Sin embargo, cuando Rick conducía, parecía totalmente ajeno al ruido. De hecho, solía balancearse a un ritmo que solo él parecía oír. El mejor amigo de Rick era su compañero de grupo David, y ambos tenían un estilo único. Los dos eran grandes aficionados al pachulí, el aceite aromático que hace que huelas a porro. Y los dos creían firmemente en la increíble fuerza emocional del bálsamo de tigre, ese ungüento grasiento que se vende en latitas y que da sensación de calor cuando se aplica sobre la piel, como un Vicks para hippies.

Así pues, perfumados y aceitosos, su idea de pasarlo a lo grande era llevarse un recipiente de plástico con setas alucinógenas recogidas a mano a una proyección de Woodstock en el club de cine de la Universidad de Essex (donde se proyectaba casi todas las semanas en el mismo repertorio junt a Easy Rider ). En el segundo puesto por lo que a pasarlo en grande se refiere, estaba el conducir hasta la costa de East Mersea («lejos de la opinión pública», como le gusta decir al autor de la Rock Gazetteer ), fumar hasta quedarse en la parra, tumbarse en la playa y hacer volar cometas. En algunos aspectos, el hippie original de la década de 1960 no era ni de lejos tan real como su modelo derivado de mediados de la década de 1970.
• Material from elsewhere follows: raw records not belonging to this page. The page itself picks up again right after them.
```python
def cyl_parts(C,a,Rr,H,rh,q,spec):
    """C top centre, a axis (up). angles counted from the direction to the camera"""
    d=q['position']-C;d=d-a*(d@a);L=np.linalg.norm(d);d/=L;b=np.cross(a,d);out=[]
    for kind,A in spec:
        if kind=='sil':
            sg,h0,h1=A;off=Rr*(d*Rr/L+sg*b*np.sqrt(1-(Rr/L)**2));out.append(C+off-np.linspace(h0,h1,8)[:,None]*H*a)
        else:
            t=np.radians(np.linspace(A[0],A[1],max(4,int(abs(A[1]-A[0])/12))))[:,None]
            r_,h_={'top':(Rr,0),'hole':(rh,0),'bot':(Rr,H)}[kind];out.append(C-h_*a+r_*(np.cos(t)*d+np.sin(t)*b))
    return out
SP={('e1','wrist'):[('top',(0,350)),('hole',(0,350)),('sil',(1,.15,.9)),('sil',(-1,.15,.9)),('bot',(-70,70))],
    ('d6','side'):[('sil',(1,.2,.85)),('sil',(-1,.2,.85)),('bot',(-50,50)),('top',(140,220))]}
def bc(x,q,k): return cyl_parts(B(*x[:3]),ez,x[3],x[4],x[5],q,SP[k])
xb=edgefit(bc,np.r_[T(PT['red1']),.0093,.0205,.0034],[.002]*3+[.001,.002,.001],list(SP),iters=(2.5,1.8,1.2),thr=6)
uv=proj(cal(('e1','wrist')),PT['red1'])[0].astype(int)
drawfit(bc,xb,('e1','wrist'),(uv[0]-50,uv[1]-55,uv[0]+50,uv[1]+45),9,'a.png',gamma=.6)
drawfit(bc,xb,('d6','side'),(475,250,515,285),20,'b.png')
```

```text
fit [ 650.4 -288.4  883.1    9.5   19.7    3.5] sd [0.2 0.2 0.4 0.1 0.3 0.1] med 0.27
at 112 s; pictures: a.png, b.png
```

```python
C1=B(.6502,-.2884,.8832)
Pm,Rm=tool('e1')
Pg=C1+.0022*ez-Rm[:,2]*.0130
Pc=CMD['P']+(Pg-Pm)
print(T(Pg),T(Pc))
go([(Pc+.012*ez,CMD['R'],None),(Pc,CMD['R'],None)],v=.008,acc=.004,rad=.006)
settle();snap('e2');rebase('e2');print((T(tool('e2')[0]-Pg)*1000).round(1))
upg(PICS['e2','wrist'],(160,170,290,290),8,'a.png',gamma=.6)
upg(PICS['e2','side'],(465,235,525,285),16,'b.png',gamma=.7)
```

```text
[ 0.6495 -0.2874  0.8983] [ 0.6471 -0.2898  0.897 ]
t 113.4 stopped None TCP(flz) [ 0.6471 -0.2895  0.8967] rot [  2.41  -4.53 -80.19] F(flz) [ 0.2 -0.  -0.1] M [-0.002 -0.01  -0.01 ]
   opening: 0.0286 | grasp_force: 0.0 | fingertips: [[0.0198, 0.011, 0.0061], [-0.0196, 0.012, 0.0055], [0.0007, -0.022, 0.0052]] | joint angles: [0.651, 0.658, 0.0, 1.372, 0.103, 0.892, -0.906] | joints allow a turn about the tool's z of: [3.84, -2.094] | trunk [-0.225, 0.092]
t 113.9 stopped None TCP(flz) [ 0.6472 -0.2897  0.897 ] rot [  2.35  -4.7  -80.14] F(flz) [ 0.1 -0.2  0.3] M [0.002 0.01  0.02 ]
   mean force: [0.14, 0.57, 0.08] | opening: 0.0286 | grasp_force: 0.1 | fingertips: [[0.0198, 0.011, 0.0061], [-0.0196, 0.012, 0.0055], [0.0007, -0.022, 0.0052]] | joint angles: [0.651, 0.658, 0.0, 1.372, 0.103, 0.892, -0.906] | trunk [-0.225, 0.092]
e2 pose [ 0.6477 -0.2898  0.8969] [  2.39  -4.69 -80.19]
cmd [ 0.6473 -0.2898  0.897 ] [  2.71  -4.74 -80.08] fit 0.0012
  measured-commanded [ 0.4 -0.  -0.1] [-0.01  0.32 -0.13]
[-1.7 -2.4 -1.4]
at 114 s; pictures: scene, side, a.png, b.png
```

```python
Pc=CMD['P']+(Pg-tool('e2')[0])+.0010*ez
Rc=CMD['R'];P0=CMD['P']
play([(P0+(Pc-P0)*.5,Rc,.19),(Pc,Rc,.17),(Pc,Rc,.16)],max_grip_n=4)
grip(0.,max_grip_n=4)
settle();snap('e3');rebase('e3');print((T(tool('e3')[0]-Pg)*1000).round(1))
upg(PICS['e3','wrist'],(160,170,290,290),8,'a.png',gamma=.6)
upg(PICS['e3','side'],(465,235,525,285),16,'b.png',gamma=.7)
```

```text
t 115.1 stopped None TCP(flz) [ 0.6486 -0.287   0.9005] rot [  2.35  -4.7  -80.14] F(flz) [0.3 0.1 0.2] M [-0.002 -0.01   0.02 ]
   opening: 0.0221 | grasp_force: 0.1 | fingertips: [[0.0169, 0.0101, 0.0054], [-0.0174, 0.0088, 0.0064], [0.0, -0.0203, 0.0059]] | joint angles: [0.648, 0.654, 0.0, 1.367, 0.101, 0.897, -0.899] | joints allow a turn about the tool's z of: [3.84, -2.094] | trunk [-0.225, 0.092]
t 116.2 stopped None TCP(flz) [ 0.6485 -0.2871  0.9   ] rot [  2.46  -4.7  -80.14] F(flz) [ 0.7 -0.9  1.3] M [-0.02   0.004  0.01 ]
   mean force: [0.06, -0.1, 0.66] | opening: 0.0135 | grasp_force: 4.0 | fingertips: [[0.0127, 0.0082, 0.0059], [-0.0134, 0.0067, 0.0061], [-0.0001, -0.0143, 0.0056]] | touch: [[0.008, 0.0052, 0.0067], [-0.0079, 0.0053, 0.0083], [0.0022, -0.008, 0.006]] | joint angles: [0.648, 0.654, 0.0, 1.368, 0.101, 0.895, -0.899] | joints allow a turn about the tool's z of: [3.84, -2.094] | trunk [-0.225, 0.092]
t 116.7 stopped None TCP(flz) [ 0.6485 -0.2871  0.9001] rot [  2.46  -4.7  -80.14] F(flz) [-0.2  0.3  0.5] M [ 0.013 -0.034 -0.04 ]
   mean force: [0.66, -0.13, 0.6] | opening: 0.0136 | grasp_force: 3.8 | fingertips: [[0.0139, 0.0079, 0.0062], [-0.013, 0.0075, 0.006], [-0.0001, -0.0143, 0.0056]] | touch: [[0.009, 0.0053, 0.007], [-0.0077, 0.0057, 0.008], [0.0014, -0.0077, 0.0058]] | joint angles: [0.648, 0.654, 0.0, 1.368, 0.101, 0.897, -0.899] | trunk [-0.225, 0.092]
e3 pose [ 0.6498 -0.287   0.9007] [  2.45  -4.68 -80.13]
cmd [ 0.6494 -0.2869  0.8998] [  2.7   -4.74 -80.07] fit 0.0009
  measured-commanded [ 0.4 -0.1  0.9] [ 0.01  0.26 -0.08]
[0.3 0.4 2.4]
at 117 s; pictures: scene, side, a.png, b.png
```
El efecto combinado de los diferentes bálsamos, aceites, resinas y hongos tendía a alejar a David y a Rick de la realidad, algo que preocupaba sobremanera a las personas encargadas de su educación. No obstante, desde mi posición, un año por debajo y con uniforme escolar, me parecían una pasada. Si me vieran tocar con ellos —y además la guitarra eléctrica— aunque solo fuera una vez, aunque fuera como invitado y de forma temporal, las cosas iban a cambiar.